Liputan6.com, Jakarta Palang Merah Indonesia (PMI) mengaku kebanjiran permintaan plasma konvalesen (PK) untuk pasien Covid-19. Sekretaris Jenderal (Sekjen) PMI Sudirman Said mengaku, pada Juli 2021, permintaan plasma konvalesen meningkat sekitar 300 persen.
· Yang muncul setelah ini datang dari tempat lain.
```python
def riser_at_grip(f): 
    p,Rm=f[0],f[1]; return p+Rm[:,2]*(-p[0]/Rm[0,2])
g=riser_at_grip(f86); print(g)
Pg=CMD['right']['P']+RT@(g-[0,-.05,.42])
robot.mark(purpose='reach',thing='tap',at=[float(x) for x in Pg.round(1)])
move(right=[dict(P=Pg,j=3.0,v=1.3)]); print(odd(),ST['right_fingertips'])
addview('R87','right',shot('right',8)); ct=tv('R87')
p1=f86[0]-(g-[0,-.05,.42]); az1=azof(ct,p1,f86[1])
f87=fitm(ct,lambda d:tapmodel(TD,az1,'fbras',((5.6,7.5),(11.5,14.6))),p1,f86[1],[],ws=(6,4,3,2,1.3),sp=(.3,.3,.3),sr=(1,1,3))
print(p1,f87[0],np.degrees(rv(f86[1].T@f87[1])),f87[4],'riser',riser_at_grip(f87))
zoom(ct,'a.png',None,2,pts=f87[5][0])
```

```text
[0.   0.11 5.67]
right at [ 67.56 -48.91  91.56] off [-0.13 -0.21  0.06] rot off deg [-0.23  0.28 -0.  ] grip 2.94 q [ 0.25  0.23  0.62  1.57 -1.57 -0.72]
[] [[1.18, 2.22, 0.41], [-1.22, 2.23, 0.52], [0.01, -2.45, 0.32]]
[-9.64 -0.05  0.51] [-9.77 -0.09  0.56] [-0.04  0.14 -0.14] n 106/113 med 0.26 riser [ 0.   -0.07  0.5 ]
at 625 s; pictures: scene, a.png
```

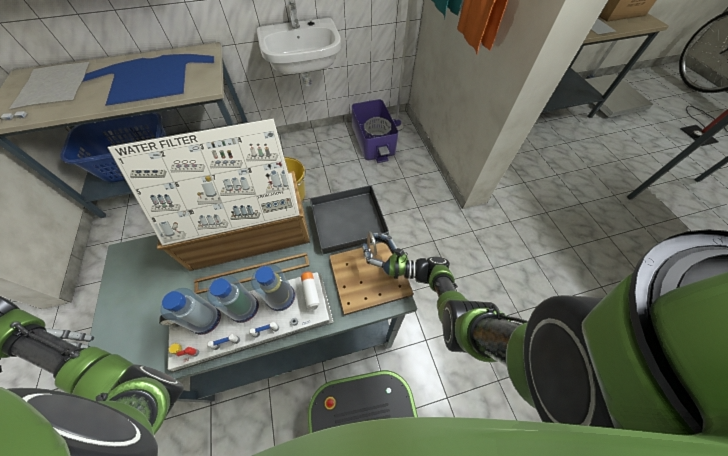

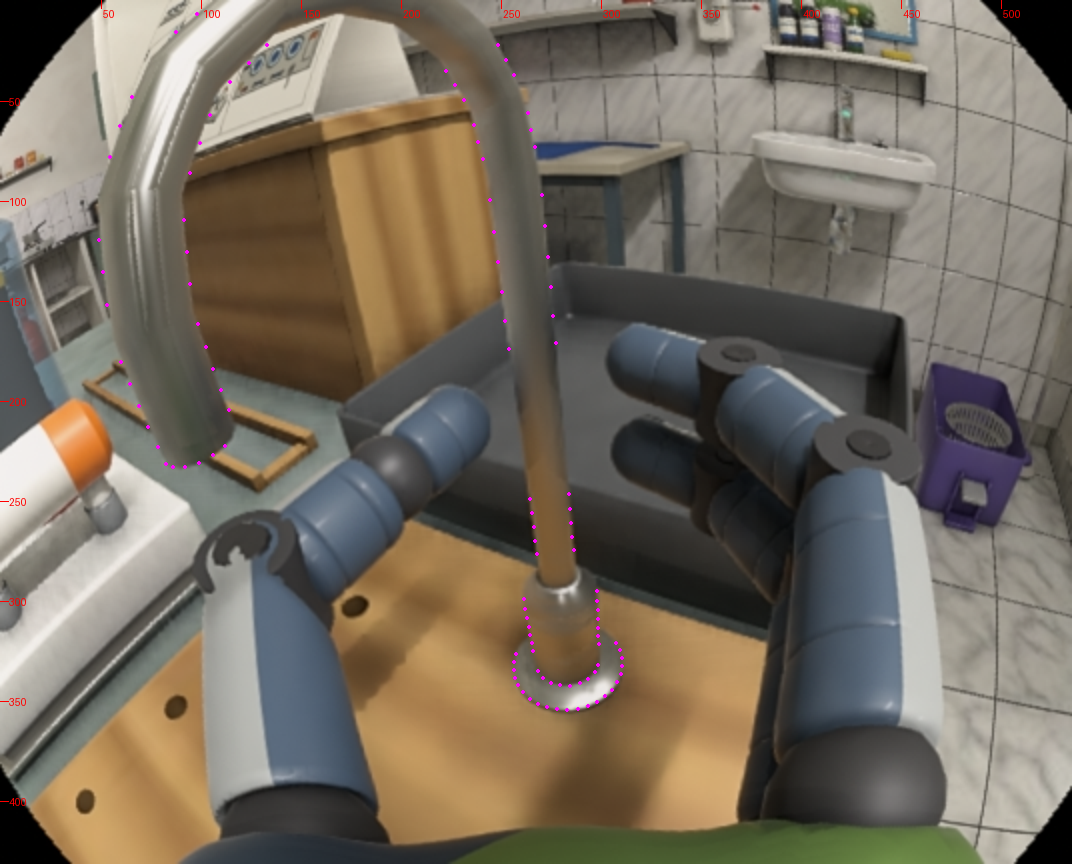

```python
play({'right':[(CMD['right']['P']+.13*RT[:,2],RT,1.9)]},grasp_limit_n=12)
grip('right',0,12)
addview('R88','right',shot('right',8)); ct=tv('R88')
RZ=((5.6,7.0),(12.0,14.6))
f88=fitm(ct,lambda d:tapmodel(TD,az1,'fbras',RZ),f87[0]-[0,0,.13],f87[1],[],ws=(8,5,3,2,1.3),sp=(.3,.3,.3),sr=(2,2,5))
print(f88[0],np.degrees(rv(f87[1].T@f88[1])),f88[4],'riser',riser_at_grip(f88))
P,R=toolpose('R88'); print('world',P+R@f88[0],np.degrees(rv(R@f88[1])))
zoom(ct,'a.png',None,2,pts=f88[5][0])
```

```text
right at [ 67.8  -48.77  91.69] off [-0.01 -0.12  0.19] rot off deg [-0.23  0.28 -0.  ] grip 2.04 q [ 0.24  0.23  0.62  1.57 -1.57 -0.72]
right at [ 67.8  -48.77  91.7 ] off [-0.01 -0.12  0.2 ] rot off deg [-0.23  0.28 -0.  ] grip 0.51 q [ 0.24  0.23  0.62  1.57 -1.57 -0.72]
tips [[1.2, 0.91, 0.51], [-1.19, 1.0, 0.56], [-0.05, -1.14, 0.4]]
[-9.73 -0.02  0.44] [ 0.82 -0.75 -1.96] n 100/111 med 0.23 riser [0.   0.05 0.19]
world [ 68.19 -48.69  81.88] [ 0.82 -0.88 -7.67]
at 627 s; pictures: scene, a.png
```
Pada Juni permintaan harian PK berkisar 1.000 kantong, sementara pada Juli meningkat hingga 3.000 lebih.
Baca Juga
"Data terakhir, permintaannya mencapai 4.006, sementara persediaan atau stoknya sejumlah 96. Yang belum terpenuhi itu boleh jadi karena tidak tersedia golongannya dan sebagainya," terang Sudirman Said dalam konferensi pers soal donor plasma konvalesen, Rabu (21/7/2021).
Advertisement
Untuk itu, pihaknya meningkatkan pelayanan plasma konvalesen. Prosedur permintaan dan donor PK hingga kerja sama dengan rumah sakit ditingkatkan demi memudahkan masyarakat. Kampanye donor PK juga digalakkan PMI untuk memenuhi lonjakan kebutuhan tersebut.
Dia menjelaskan, Unit Donor Darah Pusat (UDDP) PMI telah menyesuaikan sejumlah syarat dan ketentuan untuk memudahkan donor. Misalnya, PMI menggantikan syarat hasil tes PCR calon donor dengan surat sehat dari fasilitas kesehatan (faskes) atau rumah sakit yang merawat calon donor tersebut.
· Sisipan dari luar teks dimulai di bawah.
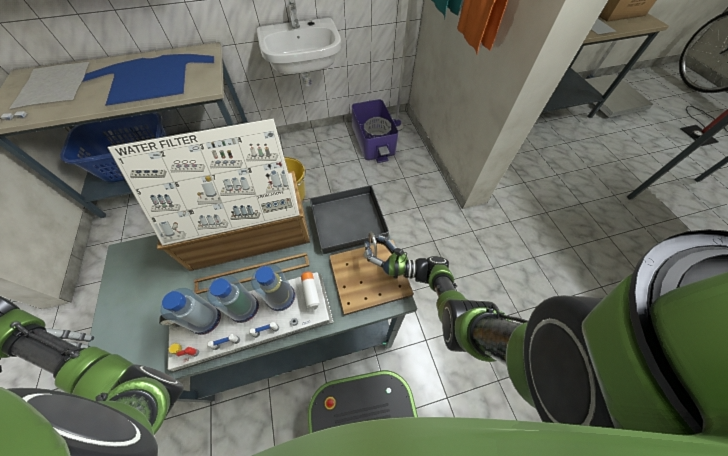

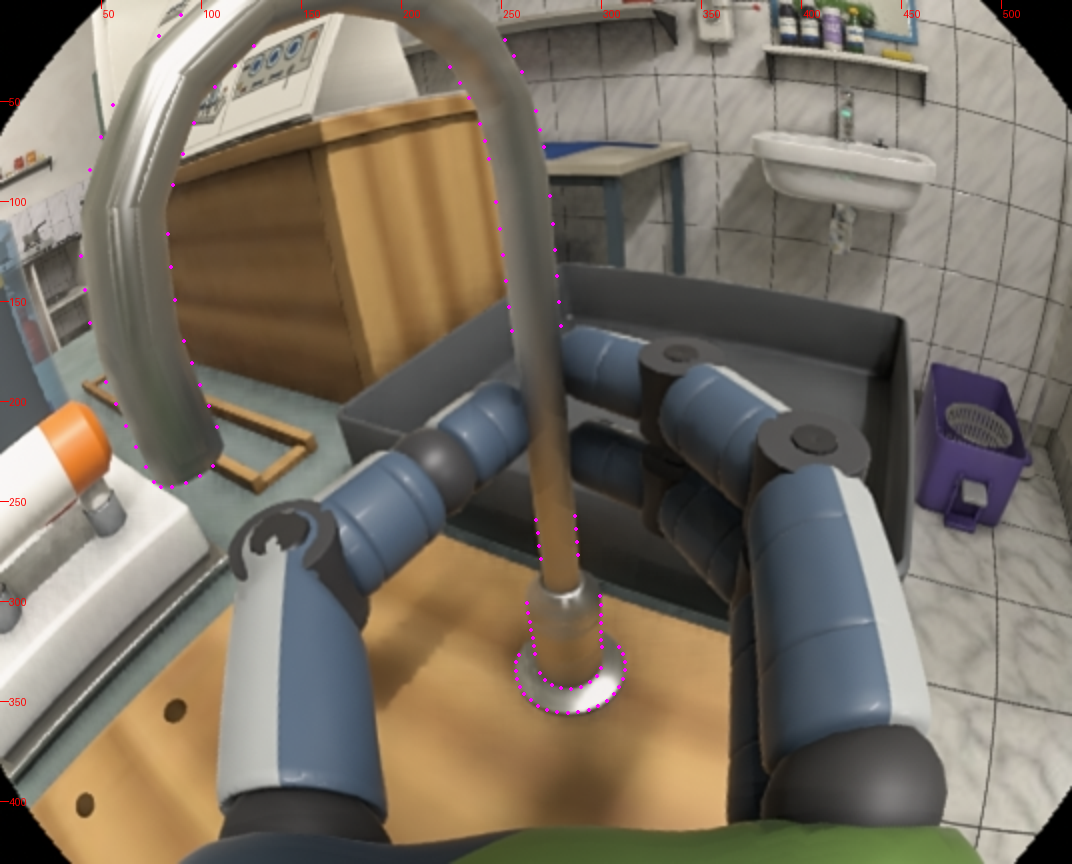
"Secara umum, kami mengubah alur dan prosedur untuk memudahkan calon pendonor," kata Sudirman Said.
PMI telah menggalakkan kampanye donor plasma konvalesen untuk mengatasi defisit plasma darah penyintas Covid-19. Melalui berbagai saluran, PMI mengajak para penyintas covid-19 mendonorkan plasma darahnya di UDD PMI terdekat.
"Kami punya 42 UDD di seluruh Indonesia yang telah tersertifikasi CPOB (Cara Pembuatan Obat yang Benar). Jumlah alatnya beragam di masing-masing daerah, ada yang lebih dari satu, ada yang hanya satu," imbuhnya.
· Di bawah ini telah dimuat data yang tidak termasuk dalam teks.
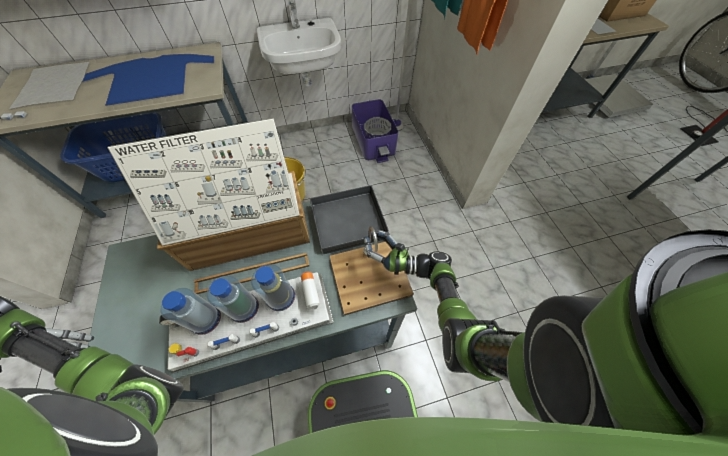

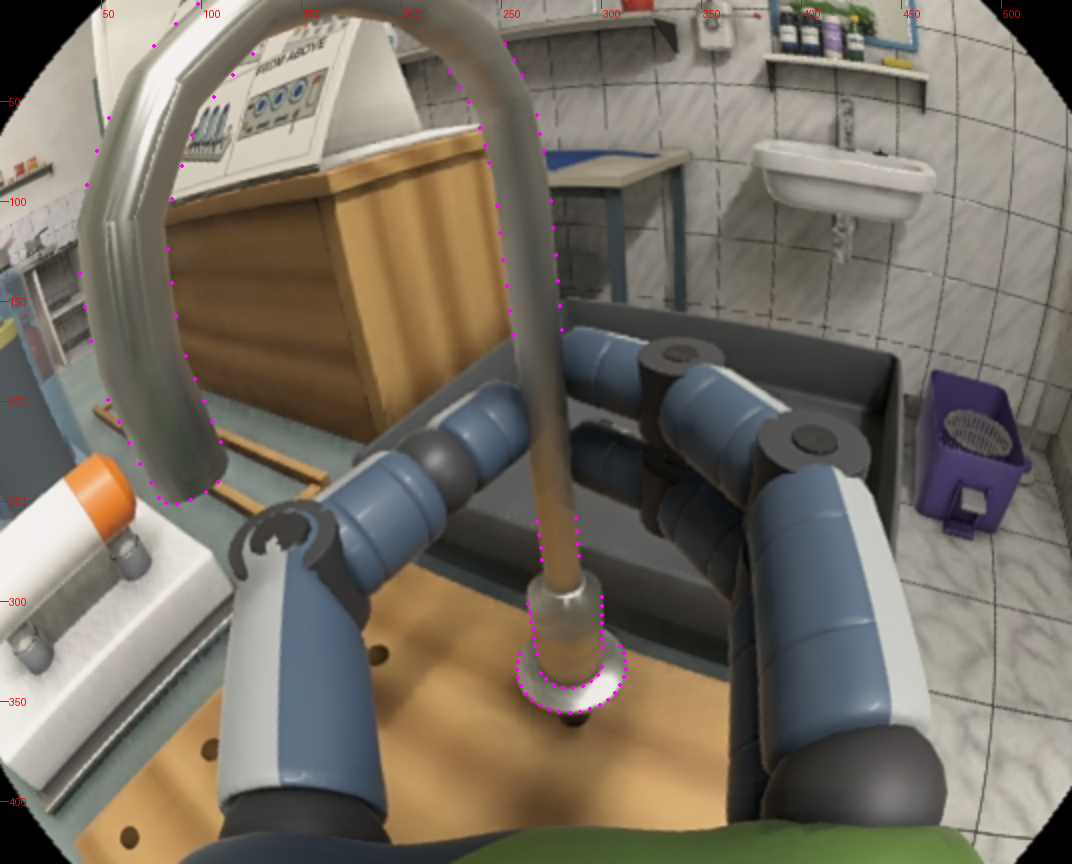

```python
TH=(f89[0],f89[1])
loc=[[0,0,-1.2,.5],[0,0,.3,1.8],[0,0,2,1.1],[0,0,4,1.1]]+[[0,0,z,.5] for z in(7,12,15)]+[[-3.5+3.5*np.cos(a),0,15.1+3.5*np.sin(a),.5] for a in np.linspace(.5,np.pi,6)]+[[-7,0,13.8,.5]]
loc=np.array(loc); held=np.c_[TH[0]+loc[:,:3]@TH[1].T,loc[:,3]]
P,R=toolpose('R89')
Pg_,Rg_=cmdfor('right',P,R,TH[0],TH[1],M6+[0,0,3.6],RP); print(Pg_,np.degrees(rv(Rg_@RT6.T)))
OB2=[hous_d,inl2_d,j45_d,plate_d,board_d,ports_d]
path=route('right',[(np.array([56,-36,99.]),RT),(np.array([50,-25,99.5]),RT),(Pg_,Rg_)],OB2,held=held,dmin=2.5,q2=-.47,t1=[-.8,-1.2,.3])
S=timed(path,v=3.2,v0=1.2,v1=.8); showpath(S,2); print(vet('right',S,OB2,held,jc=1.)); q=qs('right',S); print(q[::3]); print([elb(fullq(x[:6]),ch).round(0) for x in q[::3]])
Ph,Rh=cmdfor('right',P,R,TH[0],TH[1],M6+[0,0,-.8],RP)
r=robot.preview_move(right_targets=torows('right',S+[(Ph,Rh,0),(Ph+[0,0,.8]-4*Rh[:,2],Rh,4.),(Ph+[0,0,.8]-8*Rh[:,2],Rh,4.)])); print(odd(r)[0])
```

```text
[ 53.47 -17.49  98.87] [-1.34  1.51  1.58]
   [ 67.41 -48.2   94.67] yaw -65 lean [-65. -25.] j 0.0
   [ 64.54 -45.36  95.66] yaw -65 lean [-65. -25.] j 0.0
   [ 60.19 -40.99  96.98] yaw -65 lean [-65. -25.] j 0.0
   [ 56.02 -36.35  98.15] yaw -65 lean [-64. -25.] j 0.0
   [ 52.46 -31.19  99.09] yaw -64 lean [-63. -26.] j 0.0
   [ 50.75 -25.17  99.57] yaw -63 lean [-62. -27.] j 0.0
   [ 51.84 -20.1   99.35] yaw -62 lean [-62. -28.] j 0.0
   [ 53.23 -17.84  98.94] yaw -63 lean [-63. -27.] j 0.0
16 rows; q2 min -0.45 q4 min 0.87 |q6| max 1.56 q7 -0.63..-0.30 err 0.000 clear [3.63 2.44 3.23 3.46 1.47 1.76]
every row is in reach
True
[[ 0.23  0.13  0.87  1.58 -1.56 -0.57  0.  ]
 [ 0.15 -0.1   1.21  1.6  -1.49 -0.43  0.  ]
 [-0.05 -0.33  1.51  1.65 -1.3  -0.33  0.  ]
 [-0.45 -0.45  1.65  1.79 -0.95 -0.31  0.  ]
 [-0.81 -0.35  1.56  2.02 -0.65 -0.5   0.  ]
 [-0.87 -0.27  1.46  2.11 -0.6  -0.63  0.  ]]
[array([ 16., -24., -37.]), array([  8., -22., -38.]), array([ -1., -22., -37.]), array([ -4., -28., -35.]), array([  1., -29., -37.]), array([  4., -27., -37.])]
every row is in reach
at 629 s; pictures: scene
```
Saksikan Video Pilihan di Bawah Ini:
Kerja Sama dengan RS
Untuk meningkatkan layanan PK, PMI juga bekerja sama dengan rumah sakit yang memiliki fasilitas donor PK. Kepala Bidang UDD PMI Pusat Dokter Linda Lukitari Waseso menjelaskan, pembagian tugas dalam donor PK dengan RS ini demi memangkas waktu pengolahan.
"Ini (kerja sama pengolahan PK) dilakukan di beberapa wilayah. Pembagiannya, misalnya RS yang mengambil plasma tersebut dari donor, kami yang melakukan pemeriksaan darah sebelum diambil plasmanya," terang Dokter Linda.
Seperti pengolahan darah, pengolahan PK juga dikenakan biaya pengganti pengolahan. Linda menjelaskan, biaya ini berlaku secara nasional di seluruh UDD PMI, biaya tersebut paling tinggi sejumlah Rp 2.500.000. Biaya ini, lanjutnya, ditagihkan ke RS tempat pasien dirawat.
“Beberapa dilaporkan, ada pungli dan sebagainya. Saya tegaskan, PMI tidak memungut biaya lain selain biaya pengganti pengolahan dan tidak memperjualbelikannya. Saya juga mengimbau masyarakat waspada terhadap penipuan yang mengatasnamakan PMI,” tukas Dokter Linda.